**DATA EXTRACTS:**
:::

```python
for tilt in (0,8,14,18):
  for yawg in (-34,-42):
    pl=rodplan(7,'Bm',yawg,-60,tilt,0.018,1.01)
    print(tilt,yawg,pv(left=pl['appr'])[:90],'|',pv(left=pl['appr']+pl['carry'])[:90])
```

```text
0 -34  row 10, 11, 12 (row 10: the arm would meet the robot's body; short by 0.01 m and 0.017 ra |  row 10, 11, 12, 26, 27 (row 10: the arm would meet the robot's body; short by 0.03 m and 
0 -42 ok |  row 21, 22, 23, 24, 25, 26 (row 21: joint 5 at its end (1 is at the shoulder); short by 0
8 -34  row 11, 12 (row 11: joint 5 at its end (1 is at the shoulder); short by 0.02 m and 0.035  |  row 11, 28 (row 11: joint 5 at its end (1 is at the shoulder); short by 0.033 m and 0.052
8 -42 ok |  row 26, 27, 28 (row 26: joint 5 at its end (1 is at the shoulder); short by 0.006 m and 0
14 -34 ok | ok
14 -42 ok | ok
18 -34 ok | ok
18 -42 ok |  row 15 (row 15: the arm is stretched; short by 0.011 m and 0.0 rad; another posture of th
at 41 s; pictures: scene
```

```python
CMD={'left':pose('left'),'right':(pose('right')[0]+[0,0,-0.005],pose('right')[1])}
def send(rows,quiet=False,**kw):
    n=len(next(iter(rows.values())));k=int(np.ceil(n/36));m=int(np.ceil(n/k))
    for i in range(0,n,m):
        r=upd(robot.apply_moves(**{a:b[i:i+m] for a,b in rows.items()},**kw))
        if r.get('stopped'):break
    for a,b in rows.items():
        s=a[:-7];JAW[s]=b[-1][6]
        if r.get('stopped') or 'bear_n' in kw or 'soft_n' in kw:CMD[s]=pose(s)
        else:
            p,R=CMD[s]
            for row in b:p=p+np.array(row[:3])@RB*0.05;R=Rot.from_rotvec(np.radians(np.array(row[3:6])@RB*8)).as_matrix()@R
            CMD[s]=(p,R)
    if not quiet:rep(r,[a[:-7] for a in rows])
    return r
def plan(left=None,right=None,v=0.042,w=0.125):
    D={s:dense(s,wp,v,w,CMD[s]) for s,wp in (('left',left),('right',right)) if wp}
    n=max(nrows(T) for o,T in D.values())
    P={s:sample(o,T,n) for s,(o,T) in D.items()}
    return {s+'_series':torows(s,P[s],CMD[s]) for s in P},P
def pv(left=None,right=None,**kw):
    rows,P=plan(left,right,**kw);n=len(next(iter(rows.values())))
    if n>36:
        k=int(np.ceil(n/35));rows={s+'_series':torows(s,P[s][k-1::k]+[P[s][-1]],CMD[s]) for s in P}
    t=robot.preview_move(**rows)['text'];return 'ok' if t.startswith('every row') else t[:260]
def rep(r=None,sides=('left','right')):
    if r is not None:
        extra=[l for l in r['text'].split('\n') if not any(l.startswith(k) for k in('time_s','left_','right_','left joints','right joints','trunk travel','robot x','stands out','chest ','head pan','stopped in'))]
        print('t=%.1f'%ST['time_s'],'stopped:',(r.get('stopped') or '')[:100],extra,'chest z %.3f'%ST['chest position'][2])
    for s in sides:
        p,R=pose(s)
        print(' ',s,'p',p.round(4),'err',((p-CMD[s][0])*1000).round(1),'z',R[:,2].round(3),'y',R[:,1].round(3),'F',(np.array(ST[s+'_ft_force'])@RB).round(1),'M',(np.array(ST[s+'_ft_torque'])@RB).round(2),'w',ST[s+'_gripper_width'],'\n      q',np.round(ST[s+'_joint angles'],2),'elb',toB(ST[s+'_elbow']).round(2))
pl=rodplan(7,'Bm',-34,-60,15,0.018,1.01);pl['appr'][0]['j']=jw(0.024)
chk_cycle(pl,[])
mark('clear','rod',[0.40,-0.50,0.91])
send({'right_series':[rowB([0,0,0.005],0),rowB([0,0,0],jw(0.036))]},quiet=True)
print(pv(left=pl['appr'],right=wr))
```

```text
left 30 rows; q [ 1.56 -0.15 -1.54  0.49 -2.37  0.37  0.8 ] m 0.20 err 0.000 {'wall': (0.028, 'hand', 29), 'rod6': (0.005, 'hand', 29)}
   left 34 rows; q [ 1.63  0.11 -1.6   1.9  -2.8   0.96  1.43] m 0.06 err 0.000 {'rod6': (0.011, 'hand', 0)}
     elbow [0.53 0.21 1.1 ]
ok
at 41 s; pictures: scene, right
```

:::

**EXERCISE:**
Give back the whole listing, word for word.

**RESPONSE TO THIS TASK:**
```python
for tilt in (0,8,14,18):
  for yawg in (-34,-42):
    pl=rodplan(7,'Bm',yawg,-60,tilt,0.018,1.01)
    print(tilt,yawg,pv(left=pl['appr'])[:90],'|',pv(left=pl['appr']+pl['carry'])[:90])
```

```text
0 -34  row 10, 11, 12 (row 10: the arm would meet the robot's body; short by 0.01 m and 0.017 ra |  row 10, 11, 12, 26, 27 (row 10: the arm would meet the robot's body; short by 0.03 m and 
0 -42 ok |  row 21, 22, 23, 24, 25, 26 (row 21: joint 5 at its end (1 is at the shoulder); short by 0
8 -34  row 11, 12 (row 11: joint 5 at its end (1 is at the shoulder); short by 0.02 m and 0.035  |  row 11, 28 (row 11: joint 5 at its end (1 is at the shoulder); short by 0.033 m and 0.052
8 -42 ok |  row 26, 27, 28 (row 26: joint 5 at its end (1 is at the shoulder); short by 0.006 m and 0
14 -34 ok | ok
14 -42 ok | ok
18 -34 ok | ok
18 -42 ok |  row 15 (row 15: the arm is stretched; short by 0.011 m and 0.0 rad; another posture of th
at 41 s; pictures: scene
```

```python
CMD={'left':pose('left'),'right':(pose('right')[0]+[0,0,-0.005],pose('right')[1])}
def send(rows,quiet=False,**kw):
    n=len(next(iter(rows.values())));k=int(np.ceil(n/36));m=int(np.ceil(n/k))
    for i in range(0,n,m):
        r=upd(robot.apply_moves(**{a:b[i:i+m] for a,b in rows.items()},**kw))
        if r.get('stopped'):break
    for a,b in rows.items():
        s=a[:-7];JAW[s]=b[-1][6]
        if r.get('stopped') or 'bear_n' in kw or 'soft_n' in kw:CMD[s]=pose(s)
        else:
            p,R=CMD[s]
            for row in b:p=p+np.array(row[:3])@RB*0.05;R=Rot.from_rotvec(np.radians(np.array(row[3:6])@RB*8)).as_matrix()@R
            CMD[s]=(p,R)
    if not quiet:rep(r,[a[:-7] for a in rows])
    return r
def plan(left=None,right=None,v=0.042,w=0.125):
    D={s:dense(s,wp,v,w,CMD[s]) for s,wp in (('left',left),('right',right)) if wp}
    n=max(nrows(T) for o,T in D.values())
    P={s:sample(o,T,n) for s,(o,T) in D.items()}
    return {s+'_series':torows(s,P[s],CMD[s]) for s in P},P
def pv(left=None,right=None,**kw):
    rows,P=plan(left,right,**kw);n=len(next(iter(rows.values())))
    if n>36:
        k=int(np.ceil(n/35));rows={s+'_series':torows(s,P[s][k-1::k]+[P[s][-1]],CMD[s]) for s in P}
    t=robot.preview_move(**rows)['text'];return 'ok' if t.startswith('every row') else t[:260]
def rep(r=None,sides=('left','right')):
    if r is not None:
        extra=[l for l in r['text'].split('\n') if not any(l.startswith(k) for k in('time_s','left_','right_','left joints','right joints','trunk travel','robot x','stands out','chest ','head pan','stopped in'))]
        print('t=%.1f'%ST['time_s'],'stopped:',(r.get('stopped') or '')[:100],extra,'chest z %.3f'%ST['chest position'][2])
    for s in sides:
        p,R=pose(s)
        print(' ',s,'p',p.round(4),'err',((p-CMD[s][0])*1000).round(1),'z',R[:,2].round(3),'y',R[:,1].round(3),'F',(np.array(ST[s+'_ft_force'])@RB).round(1),'M',(np.array(ST[s+'_ft_torque'])@RB).round(2),'w',ST[s+'_gripper_width'],'\n      q',np.round(ST[s+'_joint angles'],2),'elb',toB(ST[s+'_elbow']).round(2))
pl=rodplan(7,'Bm',-34,-60,15,0.018,1.01);pl['appr'][0]['j']=jw(0.024)
chk_cycle(pl,[])
mark('clear','rod',[0.40,-0.50,0.91])
send({'right_series':[rowB([0,0,0.005],0),rowB([0,0,0],jw(0.036))]},quiet=True)
print(pv(left=pl['appr'],right=wr))
```

```text
left 30 rows; q [ 1.56 -0.15 -1.54  0.49 -2.37  0.37  0.8 ] m 0.20 err 0.000 {'wall': (0.028, 'hand', 29), 'rod6': (0.005, 'hand', 29)}
   left 34 rows; q [ 1.63  0.11 -1.6   1.9  -2.8   0.96  1.43] m 0.06 err 0.000 {'rod6': (0.011, 'hand', 0)}
     elbow [0.53 0.21 1.1 ]
ok
at 41 s; pictures: scene, right
```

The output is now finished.